The apostle Paul wrote to the church at Corinth, 1 Corinthians 12: 24-27 “But God has so composed the body, giving greater honor to the part that lacked it,that there may be no division in the body, but that the members may have the same care for one another. If one member suffers, all suffer together; if one member is honored, all rejoice together. Now you are the body of Christ and individually members of it.
Paul was not referring to an actual physical body, but rather to the body of all believers. We who follow Him in some mysterious way become part of a whole, which he refers to as the “body of Christ”. We are not all in the same location nor do we have the same function, but we are in the body. Lately it seems there have been repeated blows to the body.
Romans 14 says it even more directly “7 For none of us lives to himself, and none of us dies to himself. 8 For if we live, we live to the Lord, and if we die, we die to the Lord. So then, whether we live or whether we die, we are the Lord’s. 9 For to this end Christ died and lived again, that he might be Lord both of the dead and of the living.”
Lately, our hearts are broken for those who have died for the Lord. Either directly because they carried the name of Christians or indirectly because the calling on their lives has sent them to places where they will be hated or despised simply because they cared enough to want to meet the needs of those in distress.
For years, it seemed we needed to drag out Foxes Book of Martyrs to discuss those who were willing to die rather than renounce their faith. Not so anymore, we only have to turn on the news. It is not that these instances did not occur in the meantime. It is rather that we did not know or maybe even did not care to know the degree to which the other members of our body were suffering.
I confess to feeling a tremendous amount of empathy for the family of the young aid worker killed recently. Because she came from my country, she was of my race; she was the age of my children or because I have a family member who travels to that region for nearly the same reason; I can identify. However, that ancient family of believers, the Coptic Church, now has widows and fatherless children who will have to live with trauma and loss as well as continued threats to their own lives. The young girls kidnapped in Africa who are now slaves or forced to ‘marry’ their terrorist captors. Are they as often in my prayers?

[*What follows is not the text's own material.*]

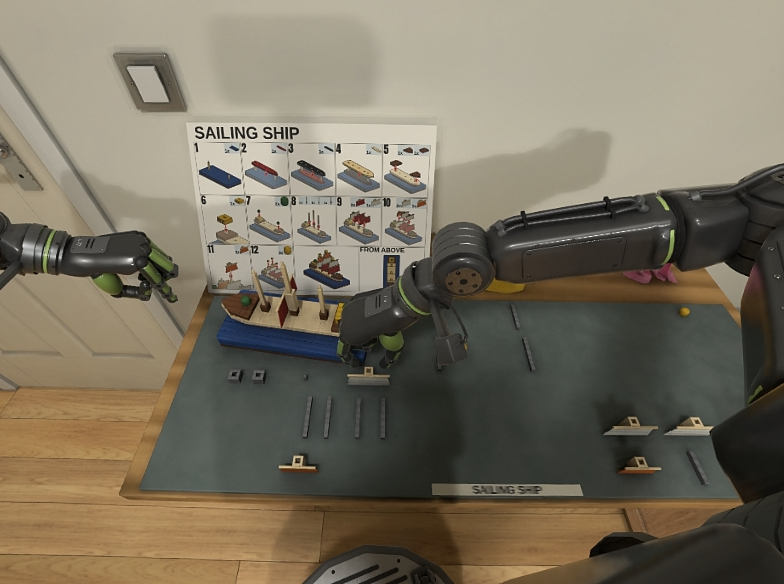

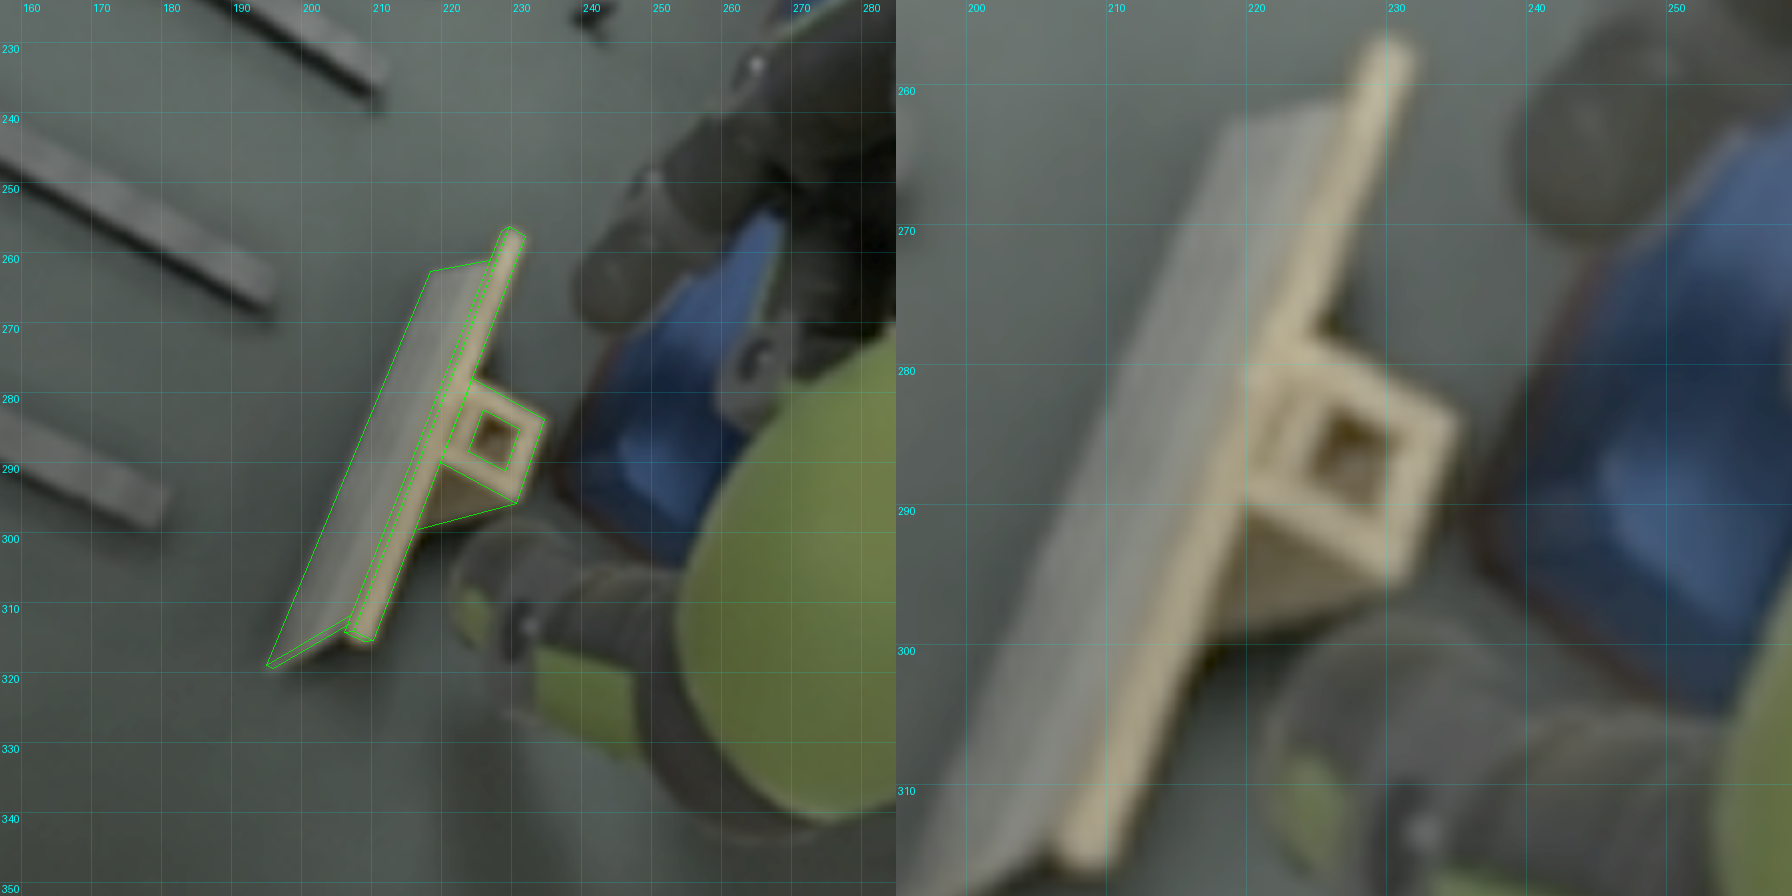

Even, if I may step into dangerous territory here, if I had been as concerned for those innocents killed who are not of my faith, my country. Whose simple, humble lives have been destroyed by bombs and drones and terrorists for reasons that, lacking internet and access to the outside world, they cannot possibly understand. Death came through no fault of their own. John Donne wrote many years ago.
No man is an island, Entire of itself,
Every man is a piece of the continent,
A part of the main.
If a clod be washed away by the sea,
Europe is the less.
As well as if a promontory were.
As well as if a manor of thy friend’s
Or of thine own were:
Any man’s death diminishes me,
Because I am involved in mankind,
And therefore never send to know for whom the bell tolls;
It tolls for thee.
Do I truly feel that any man’s death diminishes me? Could it ever be that the death of innocent school children in Pakistan is as traumatic for me as a school shooting in my home town? When Jesus cried over Jerusalem, he wasn’t just concerned for his own followers. “O Jerusalem, Jerusalem… How often would I have gathered your children together as a hen gathers her brood under her wings, and you were not willing!”
It is Lent and on this Ash Wednesday I feel the need to repent for the callousness of my petty concerns. Even for the amount of my prayer time that is consumed by myself and my small world.
Lord, what part of your body is hurting, even facing death? Please be close to that one! What innocent child is away from Your body that You long to gather to Yourself? Please have mercy on that one!